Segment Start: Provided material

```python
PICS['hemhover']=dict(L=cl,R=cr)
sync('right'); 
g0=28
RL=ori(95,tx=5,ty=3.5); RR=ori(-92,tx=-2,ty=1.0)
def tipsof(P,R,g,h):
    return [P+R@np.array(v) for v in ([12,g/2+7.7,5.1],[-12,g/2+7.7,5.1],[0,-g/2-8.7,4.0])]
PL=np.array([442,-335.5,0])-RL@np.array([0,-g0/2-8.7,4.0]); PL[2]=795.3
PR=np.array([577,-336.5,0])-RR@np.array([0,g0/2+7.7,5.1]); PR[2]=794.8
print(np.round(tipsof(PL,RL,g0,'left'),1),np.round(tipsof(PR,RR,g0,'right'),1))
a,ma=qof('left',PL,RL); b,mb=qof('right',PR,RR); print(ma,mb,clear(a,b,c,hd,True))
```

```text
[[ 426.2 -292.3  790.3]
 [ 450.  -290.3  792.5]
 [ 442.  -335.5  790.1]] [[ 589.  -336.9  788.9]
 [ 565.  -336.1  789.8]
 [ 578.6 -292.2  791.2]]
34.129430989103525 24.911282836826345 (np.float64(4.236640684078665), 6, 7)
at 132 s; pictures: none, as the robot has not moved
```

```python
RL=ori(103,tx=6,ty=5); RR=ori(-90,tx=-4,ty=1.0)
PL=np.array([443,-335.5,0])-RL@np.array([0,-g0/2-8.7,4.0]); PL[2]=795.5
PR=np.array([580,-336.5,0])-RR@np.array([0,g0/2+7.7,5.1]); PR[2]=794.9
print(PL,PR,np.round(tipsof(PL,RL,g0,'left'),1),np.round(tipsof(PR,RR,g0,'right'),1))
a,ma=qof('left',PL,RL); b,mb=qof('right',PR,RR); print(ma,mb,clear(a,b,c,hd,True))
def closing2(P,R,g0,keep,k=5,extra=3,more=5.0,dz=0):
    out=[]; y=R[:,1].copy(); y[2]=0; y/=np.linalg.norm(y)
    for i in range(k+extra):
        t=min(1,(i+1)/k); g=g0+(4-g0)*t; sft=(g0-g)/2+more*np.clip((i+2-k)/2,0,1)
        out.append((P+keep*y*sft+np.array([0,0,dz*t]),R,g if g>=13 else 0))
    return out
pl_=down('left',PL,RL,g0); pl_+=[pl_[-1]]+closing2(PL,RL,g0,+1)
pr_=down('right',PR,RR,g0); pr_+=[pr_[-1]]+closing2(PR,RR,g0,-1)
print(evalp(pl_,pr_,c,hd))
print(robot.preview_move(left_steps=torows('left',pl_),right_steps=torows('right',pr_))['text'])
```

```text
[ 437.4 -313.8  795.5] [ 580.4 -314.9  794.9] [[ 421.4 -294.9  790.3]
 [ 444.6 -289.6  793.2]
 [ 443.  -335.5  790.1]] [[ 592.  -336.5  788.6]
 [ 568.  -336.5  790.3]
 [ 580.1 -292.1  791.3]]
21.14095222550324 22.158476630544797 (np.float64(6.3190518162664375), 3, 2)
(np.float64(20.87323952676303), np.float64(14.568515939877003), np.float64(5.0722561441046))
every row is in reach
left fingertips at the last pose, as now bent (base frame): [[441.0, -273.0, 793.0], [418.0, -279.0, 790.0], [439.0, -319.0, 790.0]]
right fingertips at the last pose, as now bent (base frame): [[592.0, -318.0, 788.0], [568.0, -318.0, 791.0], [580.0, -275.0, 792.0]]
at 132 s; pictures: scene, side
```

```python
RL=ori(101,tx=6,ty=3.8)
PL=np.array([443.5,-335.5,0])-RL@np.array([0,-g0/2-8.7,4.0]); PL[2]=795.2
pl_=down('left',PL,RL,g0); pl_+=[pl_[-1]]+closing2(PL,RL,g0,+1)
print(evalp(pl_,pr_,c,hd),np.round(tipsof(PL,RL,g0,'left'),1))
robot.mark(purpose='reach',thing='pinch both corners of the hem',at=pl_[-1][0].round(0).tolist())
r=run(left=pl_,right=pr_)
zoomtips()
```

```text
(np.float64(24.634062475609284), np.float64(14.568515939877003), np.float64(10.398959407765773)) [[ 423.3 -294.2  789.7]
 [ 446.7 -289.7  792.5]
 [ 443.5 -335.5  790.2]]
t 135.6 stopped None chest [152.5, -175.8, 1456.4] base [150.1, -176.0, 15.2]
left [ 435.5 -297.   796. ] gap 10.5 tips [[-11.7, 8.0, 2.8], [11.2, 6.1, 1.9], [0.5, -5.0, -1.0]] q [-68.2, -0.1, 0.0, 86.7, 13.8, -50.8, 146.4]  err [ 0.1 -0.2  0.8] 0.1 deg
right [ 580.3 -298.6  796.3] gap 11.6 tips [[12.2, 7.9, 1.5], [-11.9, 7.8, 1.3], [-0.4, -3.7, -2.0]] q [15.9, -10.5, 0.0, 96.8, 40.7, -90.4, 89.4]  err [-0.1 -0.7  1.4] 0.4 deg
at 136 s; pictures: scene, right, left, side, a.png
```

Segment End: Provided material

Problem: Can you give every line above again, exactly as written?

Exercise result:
```python
PICS['hemhover']=dict(L=cl,R=cr)
sync('right'); 
g0=28
RL=ori(95,tx=5,ty=3.5); RR=ori(-92,tx=-2,ty=1.0)
def tipsof(P,R,g,h):
    return [P+R@np.array(v) for v in ([12,g/2+7.7,5.1],[-12,g/2+7.7,5.1],[0,-g/2-8.7,4.0])]
PL=np.array([442,-335.5,0])-RL@np.array([0,-g0/2-8.7,4.0]); PL[2]=795.3
PR=np.array([577,-336.5,0])-RR@np.array([0,g0/2+7.7,5.1]); PR[2]=794.8
print(np.round(tipsof(PL,RL,g0,'left'),1),np.round(tipsof(PR,RR,g0,'right'),1))
a,ma=qof('left',PL,RL); b,mb=qof('right',PR,RR); print(ma,mb,clear(a,b,c,hd,True))
```

```text
[[ 426.2 -292.3  790.3]
 [ 450.  -290.3  792.5]
 [ 442.  -335.5  790.1]] [[ 589.  -336.9  788.9]
 [ 565.  -336.1  789.8]
 [ 578.6 -292.2  791.2]]
34.129430989103525 24.911282836826345 (np.float64(4.236640684078665), 6, 7)
at 132 s; pictures: none, as the robot has not moved
```

```python
RL=ori(103,tx=6,ty=5); RR=ori(-90,tx=-4,ty=1.0)
PL=np.array([443,-335.5,0])-RL@np.array([0,-g0/2-8.7,4.0]); PL[2]=795.5
PR=np.array([580,-336.5,0])-RR@np.array([0,g0/2+7.7,5.1]); PR[2]=794.9
print(PL,PR,np.round(tipsof(PL,RL,g0,'left'),1),np.round(tipsof(PR,RR,g0,'right'),1))
a,ma=qof('left',PL,RL); b,mb=qof('right',PR,RR); print(ma,mb,clear(a,b,c,hd,True))
def closing2(P,R,g0,keep,k=5,extra=3,more=5.0,dz=0):
    out=[]; y=R[:,1].copy(); y[2]=0; y/=np.linalg.norm(y)
    for i in range(k+extra):
        t=min(1,(i+1)/k); g=g0+(4-g0)*t; sft=(g0-g)/2+more*np.clip((i+2-k)/2,0,1)
        out.append((P+keep*y*sft+np.array([0,0,dz*t]),R,g if g>=13 else 0))
    return out
pl_=down('left',PL,RL,g0); pl_+=[pl_[-1]]+closing2(PL,RL,g0,+1)
pr_=down('right',PR,RR,g0); pr_+=[pr_[-1]]+closing2(PR,RR,g0,-1)
print(evalp(pl_,pr_,c,hd))
print(robot.preview_move(left_steps=torows('left',pl_),right_steps=torows('right',pr_))['text'])
```

```text
[ 437.4 -313.8  795.5] [ 580.4 -314.9  794.9] [[ 421.4 -294.9  790.3]
 [ 444.6 -289.6  793.2]
 [ 443.  -335.5  790.1]] [[ 592.  -336.5  788.6]
 [ 568.  -336.5  790.3]
 [ 580.1 -292.1  791.3]]
21.14095222550324 22.158476630544797 (np.float64(6.3190518162664375), 3, 2)
(np.float64(20.87323952676303), np.float64(14.568515939877003), np.float64(5.0722561441046))
every row is in reach
left fingertips at the last pose, as now bent (base frame): [[441.0, -273.0, 793.0], [418.0, -279.0, 790.0], [439.0, -319.0, 790.0]]
right fingertips at the last pose, as now bent (base frame): [[592.0, -318.0, 788.0], [568.0, -318.0, 791.0], [580.0, -275.0, 792.0]]
at 132 s; pictures: scene, side
```

```python
RL=ori(101,tx=6,ty=3.8)
PL=np.array([443.5,-335.5,0])-RL@np.array([0,-g0/2-8.7,4.0]); PL[2]=795.2
pl_=down('left',PL,RL,g0); pl_+=[pl_[-1]]+closing2(PL,RL,g0,+1)
print(evalp(pl_,pr_,c,hd),np.round(tipsof(PL,RL,g0,'left'),1))
robot.mark(purpose='reach',thing='pinch both corners of the hem',at=pl_[-1][0].round(0).tolist())
r=run(left=pl_,right=pr_)
zoomtips()
```

```text
(np.float64(24.634062475609284), np.float64(14.568515939877003), np.float64(10.398959407765773)) [[ 423.3 -294.2  789.7]
 [ 446.7 -289.7  792.5]
 [ 443.5 -335.5  790.2]]
t 135.6 stopped None chest [152.5, -175.8, 1456.4] base [150.1, -176.0, 15.2]
left [ 435.5 -297.   796. ] gap 10.5 tips [[-11.7, 8.0, 2.8], [11.2, 6.1, 1.9], [0.5, -5.0, -1.0]] q [-68.2, -0.1, 0.0, 86.7, 13.8, -50.8, 146.4]  err [ 0.1 -0.2  0.8] 0.1 deg
right [ 580.3 -298.6  796.3] gap 11.6 tips [[12.2, 7.9, 1.5], [-11.9, 7.8, 1.3], [-0.4, -3.7, -2.0]] q [15.9, -10.5, 0.0, 96.8, 40.7, -90.4, 89.4]  err [-0.1 -0.7  1.4] 0.4 deg
at 136 s; pictures: scene, right, left, side, a.png
```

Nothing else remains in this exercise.